Fase 4 o degli errori ed abusi
dell’amministrazione del personale:
-
la vittima comincia
a fare assenze per malattia, ciò viene notato dai superiori, che
prenderanno di mira il soggetto fino ad arrivare a sanzioni disciplinari;
-
minaccia incombente sulla vittima, che
peggiorerà i suoi sintomi;
-
assentandosi sempre più dal lavoro e
preparando il percorso del Mobbing.
Fase 5 o fase
dell’aggravamento della salute psicofisica della vittima:
-
il soggetto entra in depressione più grave
per cui sentirà l’esigenza di
consulti specialistici e terapia farmacologia;
-
la diagnosi di “stato ansioso depressivo”
non piace alle aziende, e ciò aggraverà la posizione del mobbizzato;
-
la vittima comincia a sviluppare idee
persecutorie , si convince di non poter più affrontare la situazione
-
si sviluppa una “Disturbo Postraumatico da
Stress” con sentimenti di paura
intensa, di impotenza, di minaccia di morte o all’integrità fisica ; o un
“Disturbo dell’adattamento” con compromissione del funzionamento sociale o
lavorativo;
-
possono manifestarsi anche malattie fisiche:
quali asma bronchiale, ulcera duodenale, vertigini, cefalee, disturbi del
comportamento alimentare e della sfera sessuale; riduzione delle difese
immunitarie con maggior facilita’ ad ammalarsi.
Fase 6
o esclusione dal mondo del lavoro:
-
dimissioni volontarie;
-
licenziamento;
-
ricorso al prepensionamento;
-
esiti traumatici: suicidio, omicidio,
vendetta sul mobber.
In sintesi, Ege, evidenzia tre
fattori nell’insorgenza del Mobbing: ambiente entro il quale avvengono i
soprusi, comportamento del Mobber, comportamento del mobbizzato.

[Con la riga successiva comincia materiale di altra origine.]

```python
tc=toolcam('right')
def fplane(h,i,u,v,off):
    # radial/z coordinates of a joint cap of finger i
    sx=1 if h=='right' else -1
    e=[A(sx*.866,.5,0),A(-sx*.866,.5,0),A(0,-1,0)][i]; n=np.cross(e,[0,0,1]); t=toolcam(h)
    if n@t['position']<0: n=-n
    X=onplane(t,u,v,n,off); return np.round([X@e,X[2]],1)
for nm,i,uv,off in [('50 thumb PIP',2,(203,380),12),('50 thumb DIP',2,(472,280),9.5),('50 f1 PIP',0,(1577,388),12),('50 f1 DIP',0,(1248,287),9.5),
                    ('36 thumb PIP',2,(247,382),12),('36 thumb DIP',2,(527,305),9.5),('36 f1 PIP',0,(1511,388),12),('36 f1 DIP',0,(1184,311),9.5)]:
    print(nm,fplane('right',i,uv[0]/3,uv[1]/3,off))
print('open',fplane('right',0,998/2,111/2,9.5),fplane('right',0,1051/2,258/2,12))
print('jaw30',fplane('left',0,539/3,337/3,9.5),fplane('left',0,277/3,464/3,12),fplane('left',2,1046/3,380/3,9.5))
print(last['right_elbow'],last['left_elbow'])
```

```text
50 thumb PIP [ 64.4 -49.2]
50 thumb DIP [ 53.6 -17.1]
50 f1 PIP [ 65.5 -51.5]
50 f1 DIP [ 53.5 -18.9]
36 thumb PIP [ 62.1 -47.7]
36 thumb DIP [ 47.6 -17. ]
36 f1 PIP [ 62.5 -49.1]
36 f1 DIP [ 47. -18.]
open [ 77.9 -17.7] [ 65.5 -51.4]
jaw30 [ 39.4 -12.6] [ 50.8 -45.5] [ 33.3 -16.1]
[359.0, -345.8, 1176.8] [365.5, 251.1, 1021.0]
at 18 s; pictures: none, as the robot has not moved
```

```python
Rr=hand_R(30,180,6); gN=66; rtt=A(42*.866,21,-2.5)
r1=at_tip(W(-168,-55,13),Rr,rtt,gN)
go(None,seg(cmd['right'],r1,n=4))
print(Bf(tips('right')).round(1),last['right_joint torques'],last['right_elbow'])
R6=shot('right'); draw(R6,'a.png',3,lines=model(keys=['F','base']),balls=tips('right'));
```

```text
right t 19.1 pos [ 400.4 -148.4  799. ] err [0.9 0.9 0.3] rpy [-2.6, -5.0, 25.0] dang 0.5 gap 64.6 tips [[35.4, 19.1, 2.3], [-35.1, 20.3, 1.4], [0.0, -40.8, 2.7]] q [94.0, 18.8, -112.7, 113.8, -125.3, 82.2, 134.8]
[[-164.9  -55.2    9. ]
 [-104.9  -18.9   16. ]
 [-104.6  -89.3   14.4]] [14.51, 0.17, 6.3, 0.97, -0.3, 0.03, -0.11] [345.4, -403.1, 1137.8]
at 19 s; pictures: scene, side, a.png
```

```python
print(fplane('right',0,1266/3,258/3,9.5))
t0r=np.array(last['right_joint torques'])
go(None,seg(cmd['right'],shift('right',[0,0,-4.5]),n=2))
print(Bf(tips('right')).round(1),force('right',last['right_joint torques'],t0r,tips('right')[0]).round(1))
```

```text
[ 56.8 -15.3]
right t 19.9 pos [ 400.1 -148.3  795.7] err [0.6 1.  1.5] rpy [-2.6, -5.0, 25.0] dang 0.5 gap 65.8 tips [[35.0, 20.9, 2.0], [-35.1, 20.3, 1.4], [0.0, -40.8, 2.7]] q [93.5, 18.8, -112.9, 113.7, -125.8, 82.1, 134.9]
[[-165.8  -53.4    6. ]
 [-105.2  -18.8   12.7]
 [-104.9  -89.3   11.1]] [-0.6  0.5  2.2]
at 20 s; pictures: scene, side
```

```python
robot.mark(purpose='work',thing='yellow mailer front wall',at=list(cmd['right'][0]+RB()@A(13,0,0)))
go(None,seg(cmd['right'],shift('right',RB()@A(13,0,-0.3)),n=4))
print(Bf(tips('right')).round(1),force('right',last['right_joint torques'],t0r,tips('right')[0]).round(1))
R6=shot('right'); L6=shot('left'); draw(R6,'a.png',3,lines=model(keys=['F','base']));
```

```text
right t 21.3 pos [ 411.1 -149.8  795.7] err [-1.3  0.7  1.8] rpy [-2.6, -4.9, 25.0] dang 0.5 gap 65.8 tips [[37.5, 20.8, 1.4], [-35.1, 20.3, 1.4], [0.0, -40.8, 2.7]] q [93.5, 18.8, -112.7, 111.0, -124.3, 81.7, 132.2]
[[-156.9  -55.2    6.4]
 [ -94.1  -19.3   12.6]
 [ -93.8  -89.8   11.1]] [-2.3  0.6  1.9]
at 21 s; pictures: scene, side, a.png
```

In Italia, un altro studioso di Mobbing è un Medico
del Lavoro, il Dr. R. Gilioli,
Direttore del Centro per il Disadattamento Lavorativo della Clinica del
Lavoro “L. Devoto”, di Milano; che ha rappresentato i problemi del Mobbing
nel “Documento di Consenso: “Un nuovo rischio all’attenzione della
Medicina del Lavoro: le molestie morali”(Mobbing). Gilioli e collaboratori in
questo documento definiscono il Mobbing, l’intensità della violenza, il tempo
di esposizione, i tratti di personalità dei soggetti colpiti (bersagli), le
conseguenze sulla salute, le conseguenze sociali, la Diagnosi, il ruolo del
Medico del Lavoro, il ruolo dell’Organo di Vigilanza.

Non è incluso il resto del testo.